Park superintendent Mayr leaving Vicksburg
Published 12:00 am Thursday, April 23, 2009
A chance to work at the nation’s most visited national park will move Vicksburg National Military Park Superintendent Monika Mayr to the Blue Ridge Parkway in June.
Mayr, the first female administrator of the 110-year-old federal preserve here, is to become deputy superintendent of the federal highway through the Appalachian Mountains that connects the Shenandoah and Great Smoky Mountains national parks.
“It was a vacancy I applied for,” said Mayr, who notified co-workers and others involved with the park earlier this week. The roadway is visited by 16 million annually, tops among nearly 400 units in the national park system.
Mayr, a 25-year employee of the Department of Interior, said she will be managing a bigger staff than VNMP’s, which she said has averaged between 35 and 45 since taking over as superintendent in 2004.
“I’ll be working with a staff of 235 people and dealing with a lot of communities and counties adjacent to the parkway,” Mayr said, adding her arrival will coincide with the parkway’s 75th anniversary in 2010.

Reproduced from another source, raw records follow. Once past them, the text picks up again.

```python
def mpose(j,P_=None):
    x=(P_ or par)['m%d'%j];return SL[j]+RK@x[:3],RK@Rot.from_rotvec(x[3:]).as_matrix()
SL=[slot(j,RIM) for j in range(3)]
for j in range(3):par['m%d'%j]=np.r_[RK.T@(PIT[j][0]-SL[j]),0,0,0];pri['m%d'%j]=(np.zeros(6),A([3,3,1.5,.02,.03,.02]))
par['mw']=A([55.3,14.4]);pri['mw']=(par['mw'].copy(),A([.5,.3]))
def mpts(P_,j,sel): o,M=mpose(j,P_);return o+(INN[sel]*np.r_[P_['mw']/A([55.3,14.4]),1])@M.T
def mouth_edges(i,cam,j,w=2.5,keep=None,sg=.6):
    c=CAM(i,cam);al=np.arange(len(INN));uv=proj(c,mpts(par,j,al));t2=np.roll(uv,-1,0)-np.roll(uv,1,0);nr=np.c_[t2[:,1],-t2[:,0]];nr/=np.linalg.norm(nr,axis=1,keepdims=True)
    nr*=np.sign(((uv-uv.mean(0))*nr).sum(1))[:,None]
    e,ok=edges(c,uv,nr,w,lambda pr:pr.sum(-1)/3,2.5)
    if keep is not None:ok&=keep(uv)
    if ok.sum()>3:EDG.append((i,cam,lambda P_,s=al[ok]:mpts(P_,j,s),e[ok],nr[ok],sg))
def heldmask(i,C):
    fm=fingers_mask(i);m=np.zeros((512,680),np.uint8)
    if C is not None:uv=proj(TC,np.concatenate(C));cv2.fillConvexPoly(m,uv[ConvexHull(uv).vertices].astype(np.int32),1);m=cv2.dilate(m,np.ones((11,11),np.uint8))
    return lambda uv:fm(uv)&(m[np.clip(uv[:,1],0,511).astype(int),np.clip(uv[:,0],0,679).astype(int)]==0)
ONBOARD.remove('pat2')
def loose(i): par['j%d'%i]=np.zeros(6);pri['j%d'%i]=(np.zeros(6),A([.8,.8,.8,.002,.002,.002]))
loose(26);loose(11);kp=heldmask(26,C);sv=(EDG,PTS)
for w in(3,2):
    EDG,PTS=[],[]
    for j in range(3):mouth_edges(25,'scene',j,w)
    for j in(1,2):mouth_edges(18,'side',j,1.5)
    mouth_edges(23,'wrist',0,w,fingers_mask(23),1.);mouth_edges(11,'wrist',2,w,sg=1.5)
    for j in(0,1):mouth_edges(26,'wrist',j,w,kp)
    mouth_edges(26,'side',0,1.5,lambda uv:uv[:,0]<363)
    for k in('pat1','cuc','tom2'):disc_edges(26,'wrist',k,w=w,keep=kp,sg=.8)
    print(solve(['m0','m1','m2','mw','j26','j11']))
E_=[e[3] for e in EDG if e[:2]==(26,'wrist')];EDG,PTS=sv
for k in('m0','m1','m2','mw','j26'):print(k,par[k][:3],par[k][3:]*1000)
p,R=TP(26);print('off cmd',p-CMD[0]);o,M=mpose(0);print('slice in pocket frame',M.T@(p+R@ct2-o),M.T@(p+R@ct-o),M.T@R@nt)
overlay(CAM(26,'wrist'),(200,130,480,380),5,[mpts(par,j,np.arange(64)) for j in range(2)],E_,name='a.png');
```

For Vicksburg, where the park preserves siege lines from the Civil War, a temporary replacement will be named by the park service, with a permanent replacement expected to be named later in the year.
“Mayr praised her fellow park employees and volunteer groups such as the Friends of the Vicksburg National Military Park and Vicksburg Campaign for their service to the 1,800-acre park in the past five years.
“I’m going to miss this place,” Mayr said. “It’s hard to leave.”
Key players in the Friends group credited Mayr with playing vital roles in efforts to fund replacements of tablets and monuments in the park.
“She’s quite an administrator,” said Friends’ chairman Landy Teller. “She understands the importance of the national parks. I think so much of her.”
Friends’ executive director Harry McMillin said Mayr had also expressed a desire to be closer to family. He said Mayr was the inspiration for the nonprofit’s formation in 2007.
“This is the biggest attraction that Vicksburg has,” McMillin said of the park, which has been helped by more than $50,000 in donations to help address park infrastructure. “She loves this city and she loves this park.”
“Certainly, everybody is happy for her,” park historian Terry Winschel said, describing Blue Ridge as the “crown jewel” of the park system. “It’s a beautiful, beautiful area. It’s a great opportunity for her.”
Rick Martin, the park’s chief operations officer, said Mayr has enjoyed “a good tenure” and has benefited from her managerial experience that has included positions with the Obed Wild and Scenic River in Wartburg, Tenn., and Biscayne National Park in Miami.
“People move around in the National Park Service,” Martin said. “It’s sad because everyone had established bonds with her.”
Further details of an environmental and cultural assessment by NPS first publicized last April are still expected at a future date. Four alternatives were presented, each presenting variations on how the park’s natural resources and historic features should co-exist.
A highlight last fall was the unveiling of new interpretive tablets to replace some of those removed for their metal during World War II. Then Secretary of the Interior Dirk Kempthorne, then director of the National Park Service Mary A. Bomar and music superstar Trace Adkins attended the unveiling of the new parkers, paid for with donations.
In November, the park received a “fair” rating, or 67 out of a possible 100, from the National Parks Conservation Association in its annual survey of the federal park system. It suggested the park needed nine extra employees and $716,000 in added funding to achieve proper maintenance of its cultural resources and regular operation of Pemberton’s Headquarters.
The park here operates on an annual budget of about $2.7 million, including $931,000 in 2008 aimed for specific projects.
Mayr is also an author, releasing “Everglades Betrayal: The Issue that Defeated Al Gore” in January. The book is based on events occurring while she was deputy superintendent at Biscayne National Park in Florida.